B-Fructofuranosidase is formed in yeast and catalyzes the hydrolysis of sucrose to glucose and fructose. Enzyme is inverters of sucrose. Substrate is non reducing sugar and product formed is a reducing therefore can be easily identified.
During isolation, it is necessary to avoid loss of activity due to denaturizing of enzyme. Inactivation may be minimized by avoiding extreme of PH keeping the enzyme at 0 deg C. Extreme physical conditions must be avoided. While attempting enzyme isolation. Physical rather than chemical methods are used generally low temperature and PH close to neutral are preferred.
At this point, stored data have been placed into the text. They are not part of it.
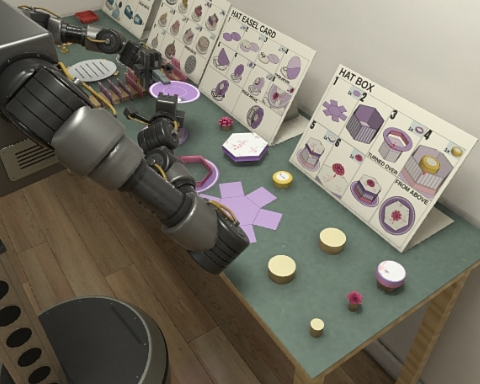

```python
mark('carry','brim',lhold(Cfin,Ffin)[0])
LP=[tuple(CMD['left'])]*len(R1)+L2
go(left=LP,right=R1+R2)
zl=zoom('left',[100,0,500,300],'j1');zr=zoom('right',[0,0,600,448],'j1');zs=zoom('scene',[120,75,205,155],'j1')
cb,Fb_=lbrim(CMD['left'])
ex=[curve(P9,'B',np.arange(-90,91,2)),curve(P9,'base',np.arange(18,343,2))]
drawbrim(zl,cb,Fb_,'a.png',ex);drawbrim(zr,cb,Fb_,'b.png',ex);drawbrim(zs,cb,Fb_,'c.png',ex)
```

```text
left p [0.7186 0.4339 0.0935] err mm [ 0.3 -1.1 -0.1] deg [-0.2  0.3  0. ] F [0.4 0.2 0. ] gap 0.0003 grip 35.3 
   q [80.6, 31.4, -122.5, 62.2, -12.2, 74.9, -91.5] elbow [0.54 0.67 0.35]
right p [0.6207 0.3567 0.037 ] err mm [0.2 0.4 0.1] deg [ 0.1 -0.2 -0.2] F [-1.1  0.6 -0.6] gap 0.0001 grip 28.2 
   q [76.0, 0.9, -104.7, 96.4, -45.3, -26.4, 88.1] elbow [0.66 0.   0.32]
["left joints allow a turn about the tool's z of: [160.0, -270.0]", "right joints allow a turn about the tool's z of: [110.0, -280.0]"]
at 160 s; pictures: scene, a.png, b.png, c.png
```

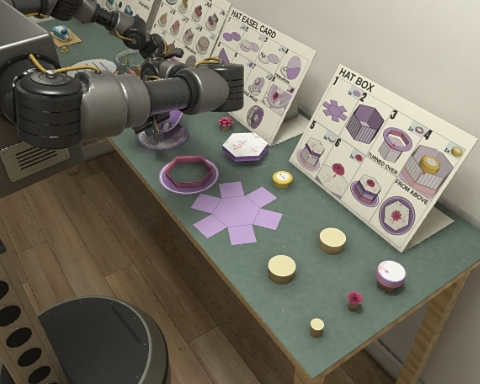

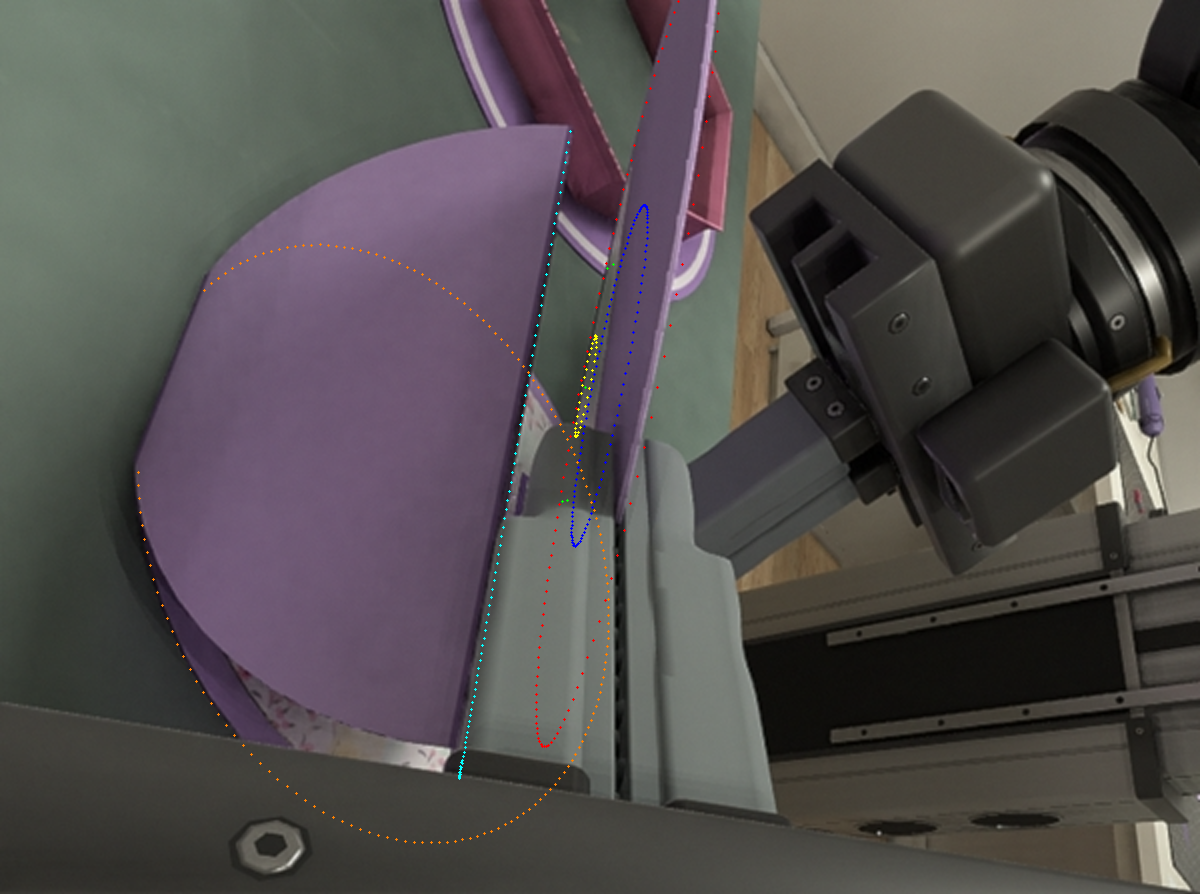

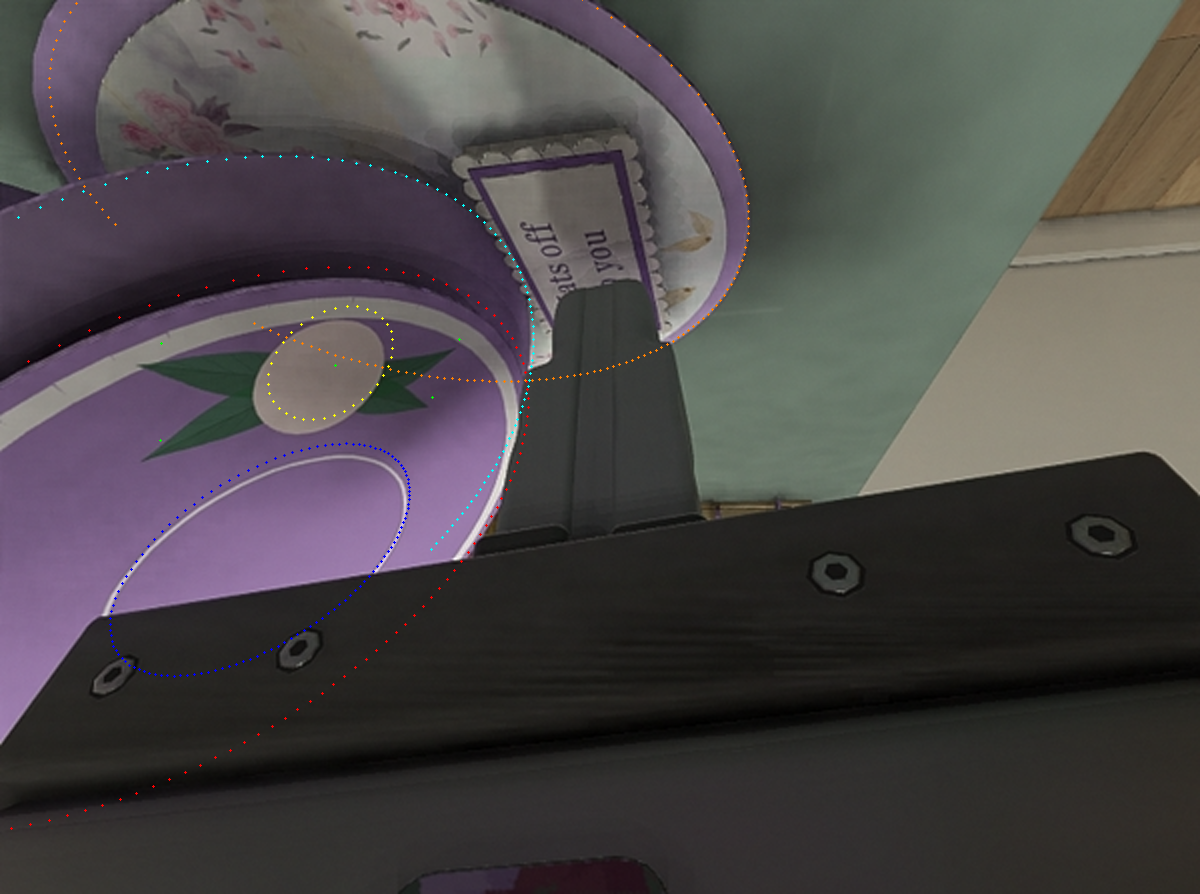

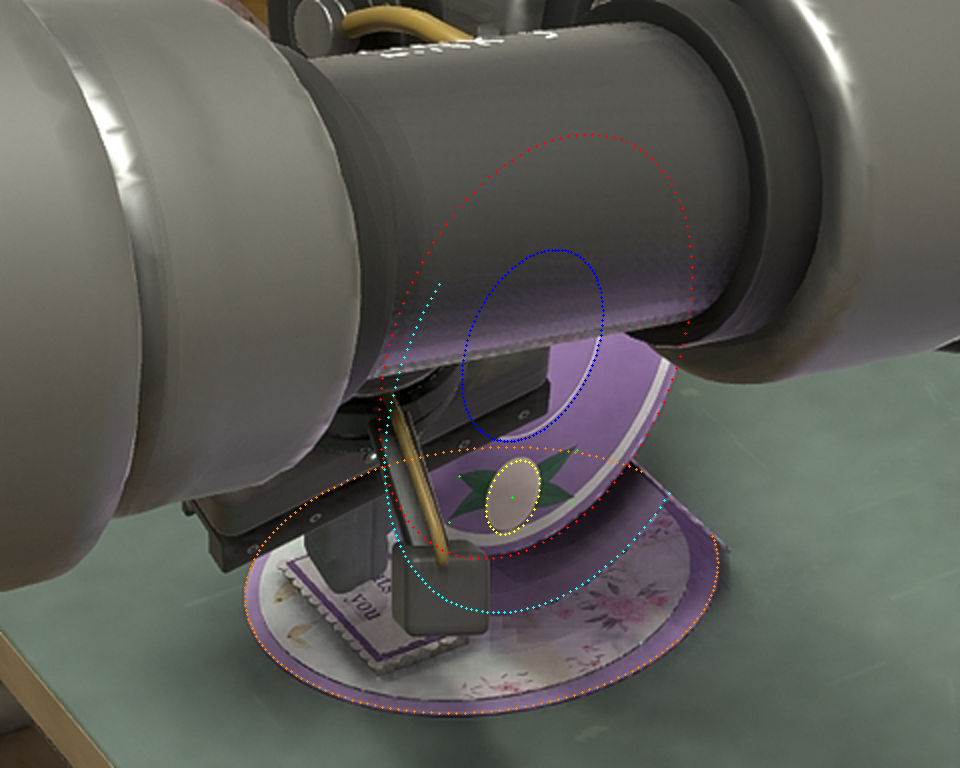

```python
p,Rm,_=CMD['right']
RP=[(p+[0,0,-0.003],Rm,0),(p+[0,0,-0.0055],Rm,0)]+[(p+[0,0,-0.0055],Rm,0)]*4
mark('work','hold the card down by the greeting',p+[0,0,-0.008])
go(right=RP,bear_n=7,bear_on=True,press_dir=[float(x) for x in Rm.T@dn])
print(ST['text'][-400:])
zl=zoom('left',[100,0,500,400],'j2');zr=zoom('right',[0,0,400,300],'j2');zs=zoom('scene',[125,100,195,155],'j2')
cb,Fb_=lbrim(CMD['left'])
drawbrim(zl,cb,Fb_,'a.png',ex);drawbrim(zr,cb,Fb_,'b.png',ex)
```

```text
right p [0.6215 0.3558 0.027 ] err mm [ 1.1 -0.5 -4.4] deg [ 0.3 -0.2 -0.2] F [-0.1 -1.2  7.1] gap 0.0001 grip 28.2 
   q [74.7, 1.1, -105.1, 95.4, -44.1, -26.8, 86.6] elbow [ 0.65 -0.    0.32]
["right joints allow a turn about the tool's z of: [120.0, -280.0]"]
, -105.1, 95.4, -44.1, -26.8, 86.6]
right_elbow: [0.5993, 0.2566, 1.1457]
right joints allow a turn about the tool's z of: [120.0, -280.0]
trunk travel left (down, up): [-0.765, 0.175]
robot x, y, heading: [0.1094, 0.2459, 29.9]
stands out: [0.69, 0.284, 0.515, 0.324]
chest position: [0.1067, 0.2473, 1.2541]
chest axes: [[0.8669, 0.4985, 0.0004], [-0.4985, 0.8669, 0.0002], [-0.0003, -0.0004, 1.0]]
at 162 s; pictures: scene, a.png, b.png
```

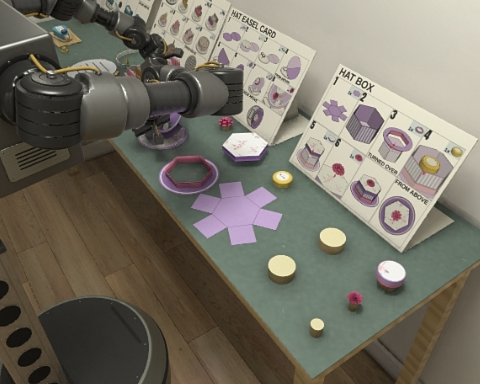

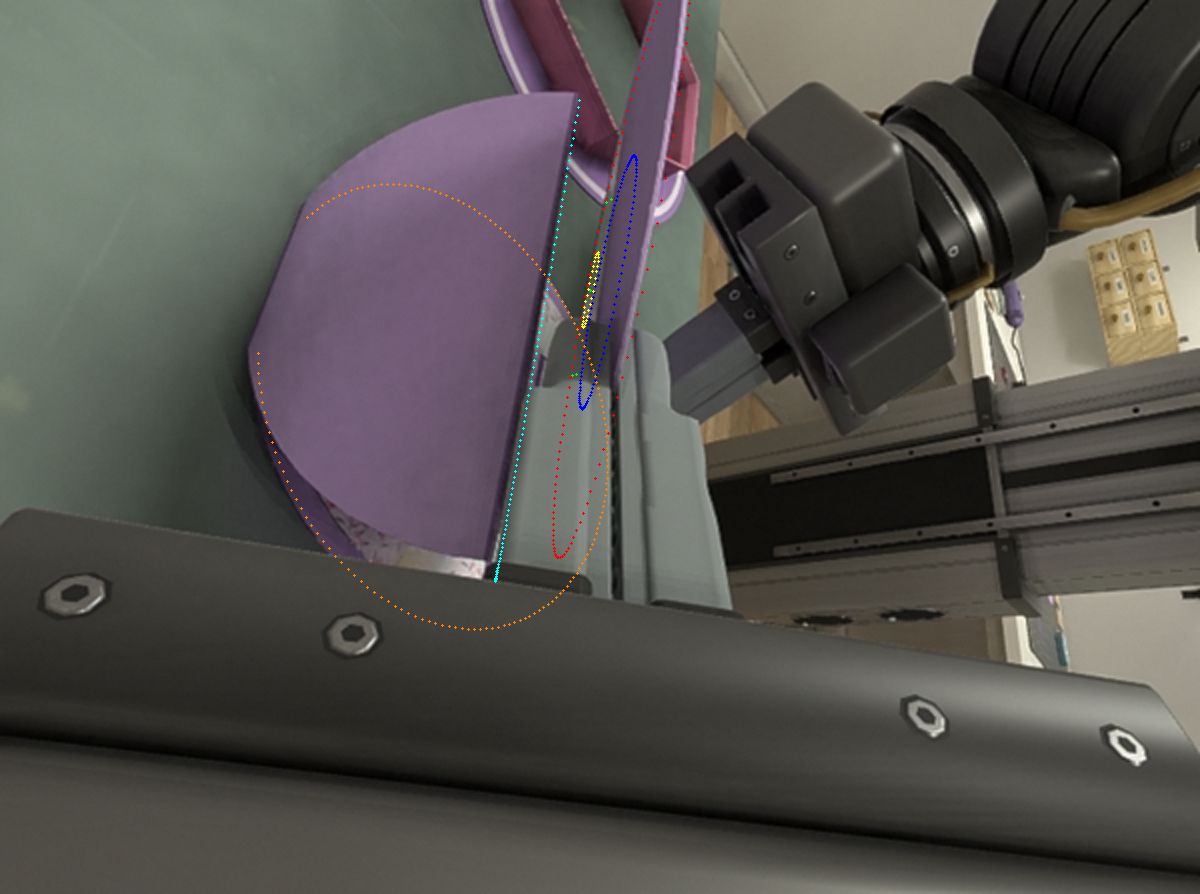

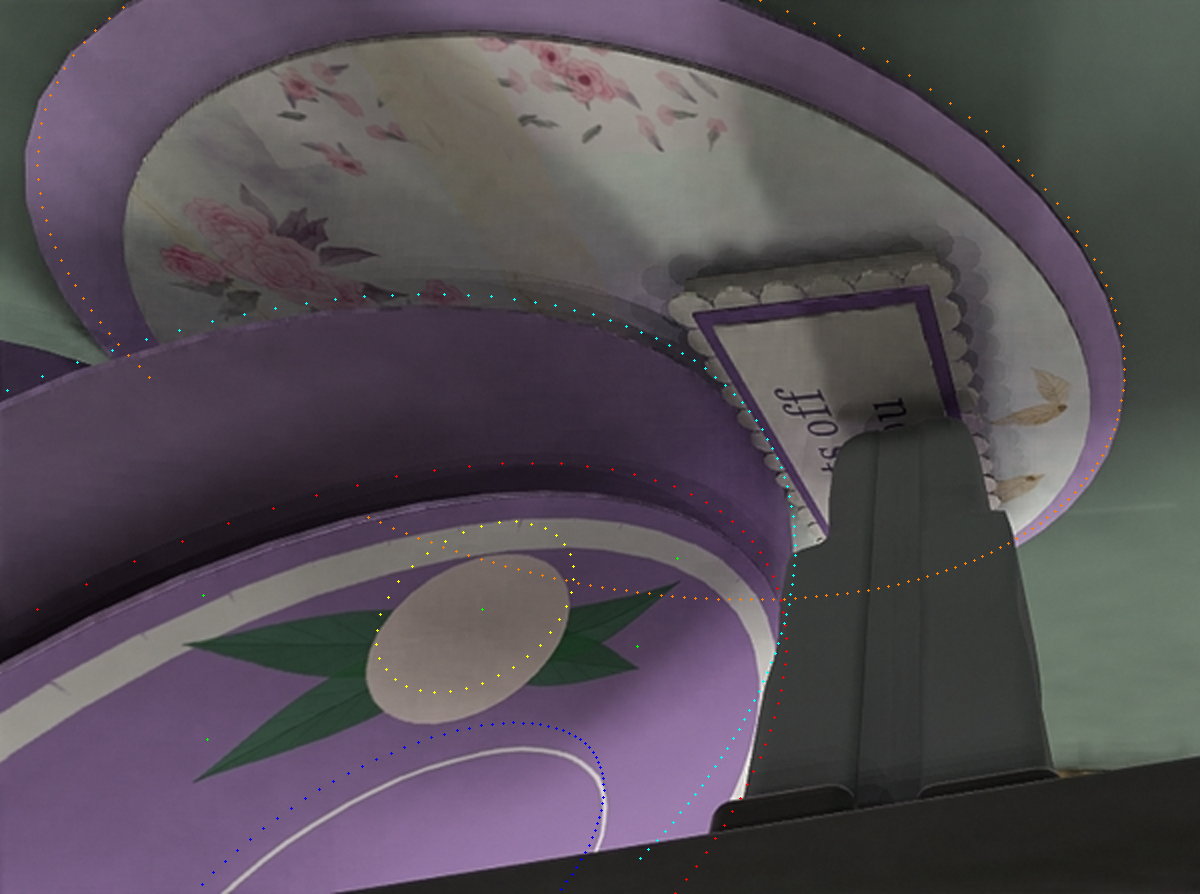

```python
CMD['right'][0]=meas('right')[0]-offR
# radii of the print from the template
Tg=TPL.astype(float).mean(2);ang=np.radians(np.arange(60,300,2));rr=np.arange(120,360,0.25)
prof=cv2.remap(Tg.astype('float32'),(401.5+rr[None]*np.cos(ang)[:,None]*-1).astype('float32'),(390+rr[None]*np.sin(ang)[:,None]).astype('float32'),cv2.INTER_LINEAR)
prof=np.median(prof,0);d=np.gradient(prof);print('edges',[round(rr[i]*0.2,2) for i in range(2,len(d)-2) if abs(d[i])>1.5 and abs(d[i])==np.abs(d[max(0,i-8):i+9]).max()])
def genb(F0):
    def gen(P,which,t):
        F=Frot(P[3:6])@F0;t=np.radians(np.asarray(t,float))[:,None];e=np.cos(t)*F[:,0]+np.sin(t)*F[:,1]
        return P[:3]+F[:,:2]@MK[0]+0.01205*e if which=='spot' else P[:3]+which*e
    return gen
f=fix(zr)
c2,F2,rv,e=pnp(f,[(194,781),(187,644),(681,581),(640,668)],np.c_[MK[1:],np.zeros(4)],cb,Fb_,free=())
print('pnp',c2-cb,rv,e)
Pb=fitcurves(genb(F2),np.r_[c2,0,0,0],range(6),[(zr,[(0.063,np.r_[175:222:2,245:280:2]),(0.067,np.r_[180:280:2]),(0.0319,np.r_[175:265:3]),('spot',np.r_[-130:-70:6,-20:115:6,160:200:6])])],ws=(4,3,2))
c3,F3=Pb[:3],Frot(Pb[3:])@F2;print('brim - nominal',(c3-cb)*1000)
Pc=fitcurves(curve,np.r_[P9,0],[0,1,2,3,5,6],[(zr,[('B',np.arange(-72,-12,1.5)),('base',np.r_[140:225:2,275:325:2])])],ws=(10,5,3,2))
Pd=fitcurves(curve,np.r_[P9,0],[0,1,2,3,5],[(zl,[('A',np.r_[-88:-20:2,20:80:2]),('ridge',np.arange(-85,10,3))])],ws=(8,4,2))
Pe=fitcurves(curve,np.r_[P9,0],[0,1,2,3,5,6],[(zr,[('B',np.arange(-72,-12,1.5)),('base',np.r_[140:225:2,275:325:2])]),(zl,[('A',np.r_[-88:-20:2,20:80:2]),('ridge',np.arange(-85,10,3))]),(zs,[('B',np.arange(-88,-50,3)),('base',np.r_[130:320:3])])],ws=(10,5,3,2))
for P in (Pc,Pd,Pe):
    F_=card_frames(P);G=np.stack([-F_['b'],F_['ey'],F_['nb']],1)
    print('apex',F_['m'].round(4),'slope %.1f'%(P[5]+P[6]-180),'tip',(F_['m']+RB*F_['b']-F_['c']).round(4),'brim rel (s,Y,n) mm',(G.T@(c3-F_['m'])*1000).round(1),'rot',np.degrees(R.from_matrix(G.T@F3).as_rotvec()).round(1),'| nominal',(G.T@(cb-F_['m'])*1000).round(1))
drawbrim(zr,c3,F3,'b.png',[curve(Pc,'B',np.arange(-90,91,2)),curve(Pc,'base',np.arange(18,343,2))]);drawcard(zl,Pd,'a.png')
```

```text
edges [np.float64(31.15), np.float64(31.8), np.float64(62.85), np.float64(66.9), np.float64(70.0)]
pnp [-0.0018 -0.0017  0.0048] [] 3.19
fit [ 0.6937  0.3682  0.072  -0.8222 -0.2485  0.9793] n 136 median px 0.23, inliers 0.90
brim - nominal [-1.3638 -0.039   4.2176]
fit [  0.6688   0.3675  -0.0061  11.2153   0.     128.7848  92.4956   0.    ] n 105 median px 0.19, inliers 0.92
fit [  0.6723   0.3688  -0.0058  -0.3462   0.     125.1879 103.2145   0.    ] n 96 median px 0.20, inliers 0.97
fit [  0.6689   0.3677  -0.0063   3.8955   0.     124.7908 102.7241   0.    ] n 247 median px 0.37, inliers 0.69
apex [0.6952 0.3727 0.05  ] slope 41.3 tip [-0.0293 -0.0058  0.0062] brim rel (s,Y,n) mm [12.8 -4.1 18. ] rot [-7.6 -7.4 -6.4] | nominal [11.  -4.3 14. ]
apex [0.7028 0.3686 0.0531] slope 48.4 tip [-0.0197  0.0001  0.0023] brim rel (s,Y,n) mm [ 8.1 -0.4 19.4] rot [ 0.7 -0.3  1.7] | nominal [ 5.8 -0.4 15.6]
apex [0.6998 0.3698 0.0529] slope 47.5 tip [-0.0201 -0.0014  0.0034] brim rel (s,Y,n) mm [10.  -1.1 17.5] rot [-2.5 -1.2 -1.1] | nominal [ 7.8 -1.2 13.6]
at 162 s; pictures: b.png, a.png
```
Isolation of enzyme: Place 1.5gm of yeast in a mortar and add about 2 gm of sand. Add 2ml of toluene and grind the mixture, Add 15ml of water in 3ml portions grinding the mass thoroughly during 15mins. Centrifuge for 10mins. Pipette out the supernatant fluid which will be clear or milky depending on hydrated or dehydrate yeast is used.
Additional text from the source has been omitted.